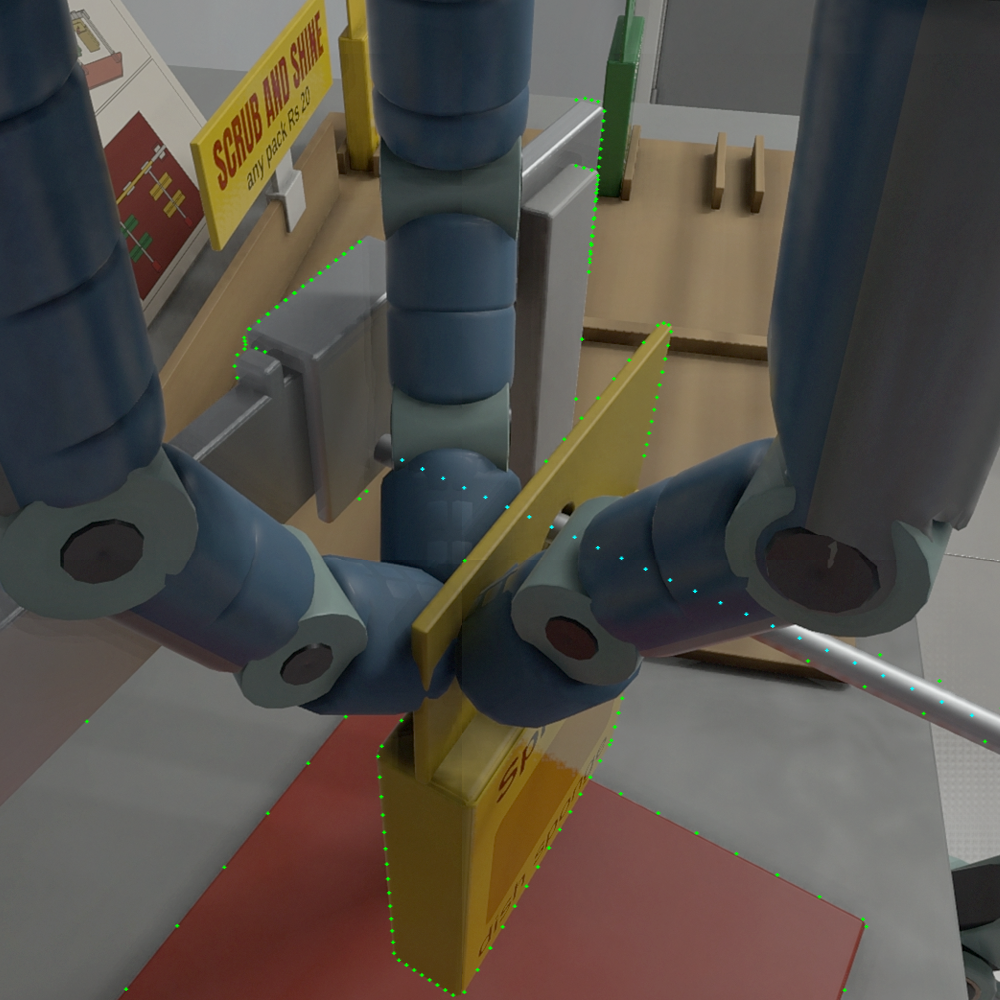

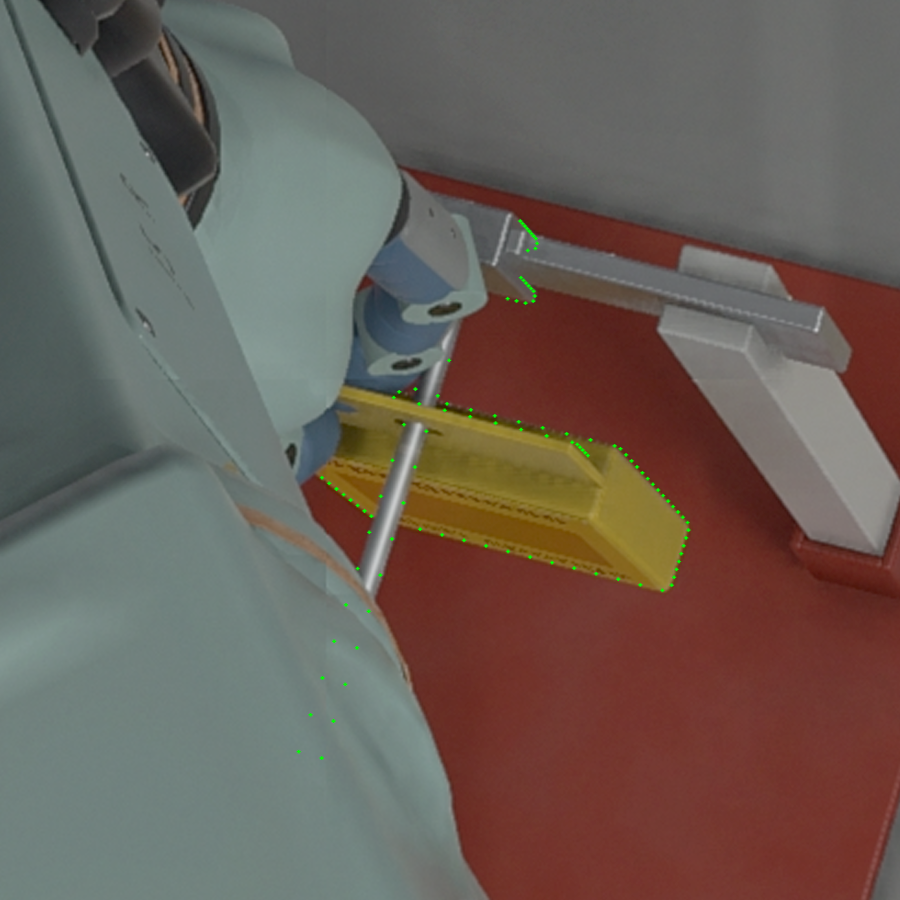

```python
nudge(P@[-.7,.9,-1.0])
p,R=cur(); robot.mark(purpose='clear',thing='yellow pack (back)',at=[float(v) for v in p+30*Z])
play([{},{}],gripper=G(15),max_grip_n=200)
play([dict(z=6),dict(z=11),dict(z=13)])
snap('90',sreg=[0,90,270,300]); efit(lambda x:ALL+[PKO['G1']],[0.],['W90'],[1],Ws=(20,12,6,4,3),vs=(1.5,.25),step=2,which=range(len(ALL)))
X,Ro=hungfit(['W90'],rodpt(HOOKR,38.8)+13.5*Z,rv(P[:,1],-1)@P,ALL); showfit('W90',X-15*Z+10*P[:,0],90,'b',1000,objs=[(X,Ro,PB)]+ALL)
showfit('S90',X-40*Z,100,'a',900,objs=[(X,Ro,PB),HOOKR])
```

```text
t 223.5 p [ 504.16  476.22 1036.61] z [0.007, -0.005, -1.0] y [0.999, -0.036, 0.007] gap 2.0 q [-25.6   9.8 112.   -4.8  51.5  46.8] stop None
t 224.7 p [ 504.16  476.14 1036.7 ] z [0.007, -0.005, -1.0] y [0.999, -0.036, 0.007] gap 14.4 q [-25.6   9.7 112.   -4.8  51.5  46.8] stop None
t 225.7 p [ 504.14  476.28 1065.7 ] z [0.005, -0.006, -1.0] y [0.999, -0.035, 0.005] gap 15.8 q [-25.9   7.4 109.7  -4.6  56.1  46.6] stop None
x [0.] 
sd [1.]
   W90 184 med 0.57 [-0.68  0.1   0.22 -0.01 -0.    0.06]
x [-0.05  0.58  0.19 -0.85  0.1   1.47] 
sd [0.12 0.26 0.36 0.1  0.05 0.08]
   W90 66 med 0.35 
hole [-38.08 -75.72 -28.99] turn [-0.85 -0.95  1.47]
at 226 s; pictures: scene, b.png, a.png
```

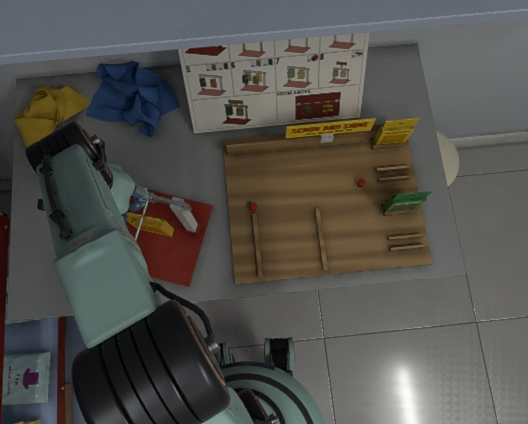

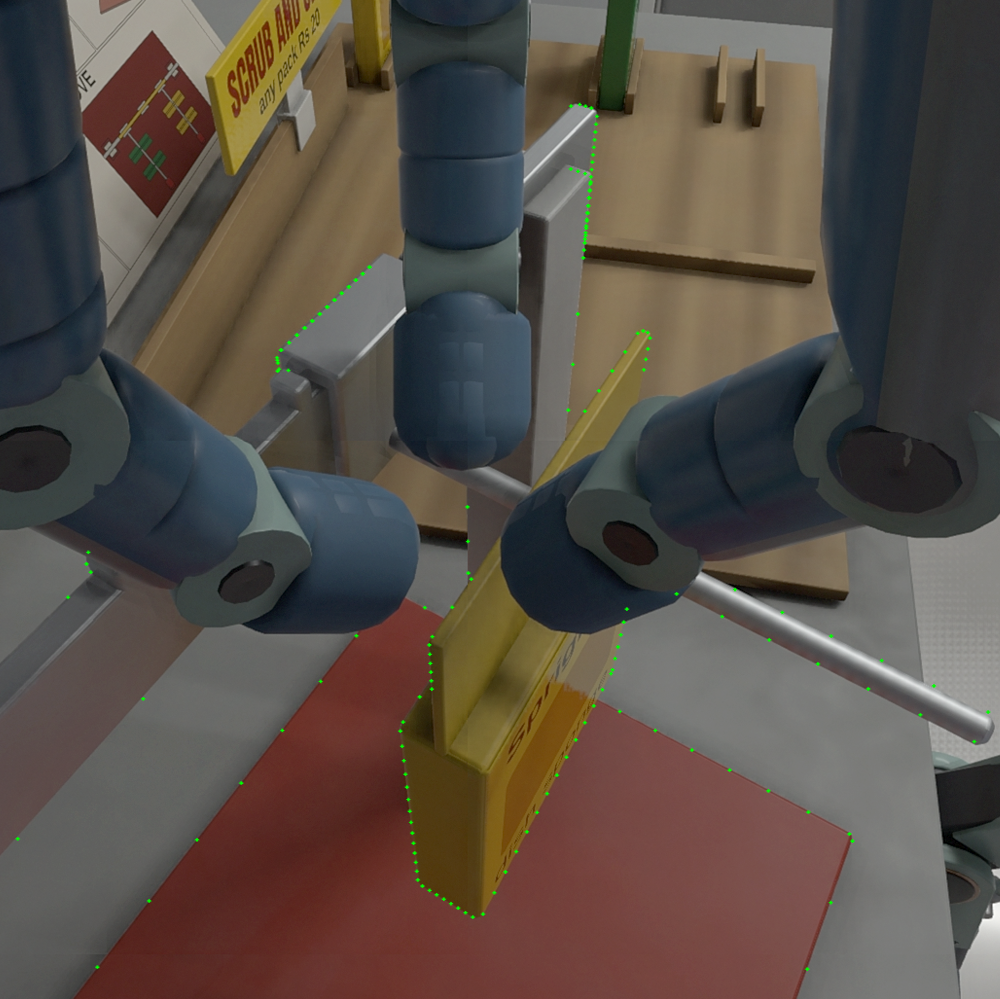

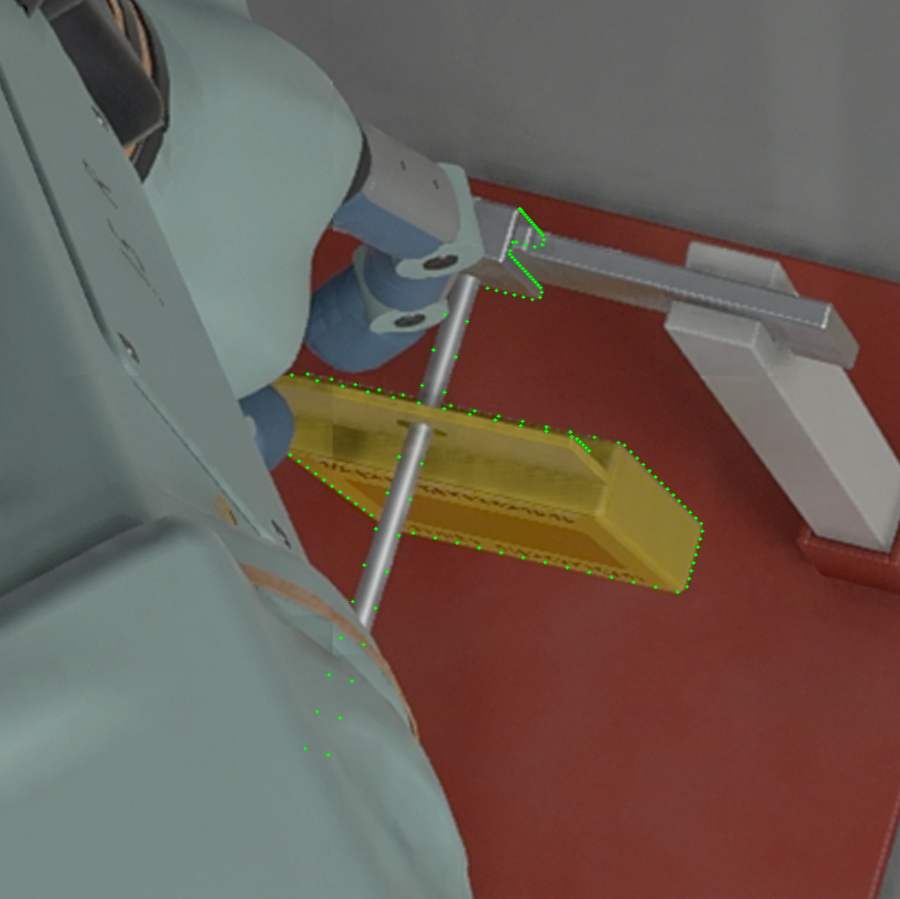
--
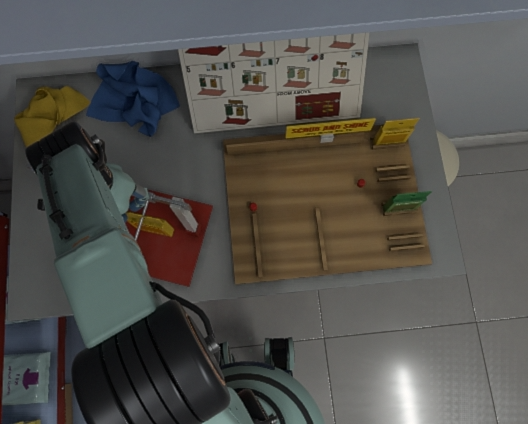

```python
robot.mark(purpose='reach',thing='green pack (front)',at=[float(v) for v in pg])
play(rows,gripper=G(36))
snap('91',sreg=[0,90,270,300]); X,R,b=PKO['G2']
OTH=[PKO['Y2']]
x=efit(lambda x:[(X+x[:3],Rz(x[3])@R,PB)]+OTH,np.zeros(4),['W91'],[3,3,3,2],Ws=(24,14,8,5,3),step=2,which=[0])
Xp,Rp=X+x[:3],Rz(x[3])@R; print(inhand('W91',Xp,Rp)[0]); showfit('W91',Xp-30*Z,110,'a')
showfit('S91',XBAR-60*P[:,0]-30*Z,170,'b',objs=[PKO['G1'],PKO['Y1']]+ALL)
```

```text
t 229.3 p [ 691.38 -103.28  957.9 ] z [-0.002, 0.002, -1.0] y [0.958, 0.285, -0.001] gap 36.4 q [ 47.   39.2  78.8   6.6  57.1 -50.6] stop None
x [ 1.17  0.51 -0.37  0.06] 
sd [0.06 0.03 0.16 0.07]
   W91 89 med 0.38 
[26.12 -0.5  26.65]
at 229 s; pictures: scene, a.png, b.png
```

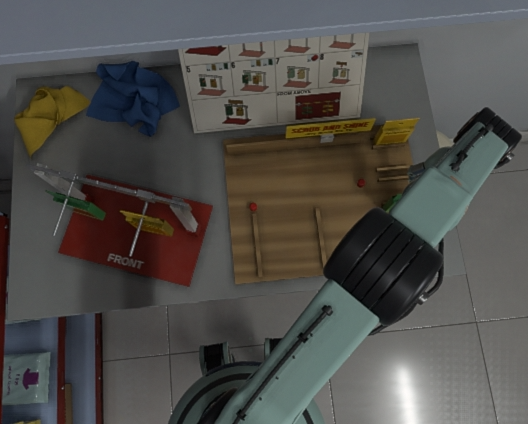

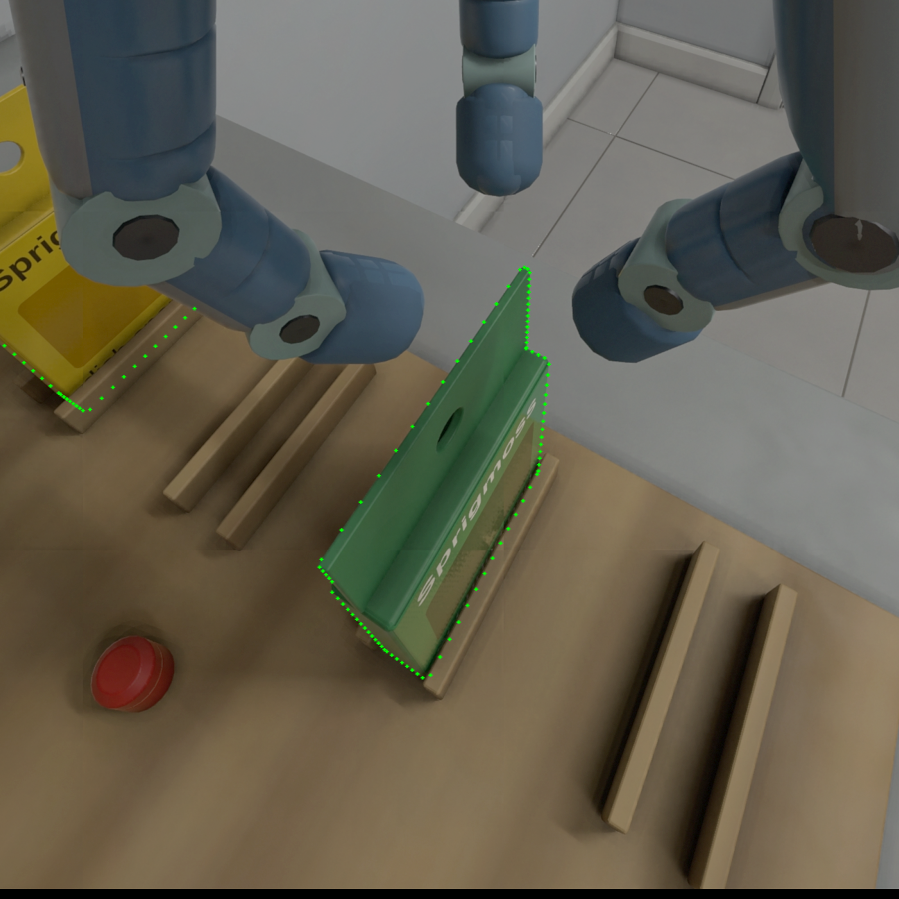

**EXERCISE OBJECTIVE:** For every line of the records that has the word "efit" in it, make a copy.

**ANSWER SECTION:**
snap('90',sreg=[0,90,270,300]); efit(lambda x:ALL+[PKO['G1']],[0.],['W90'],[1],Ws=(20,12,6,4,3),vs=(1.5,.25),step=2,which=range(len(ALL)))
x=efit(lambda x:[(X+x[:3],Rz(x[3])@R,PB)]+OTH,np.zeros(4),['W91'],[3,3,3,2],Ws=(24,14,8,5,3),step=2,which=[0])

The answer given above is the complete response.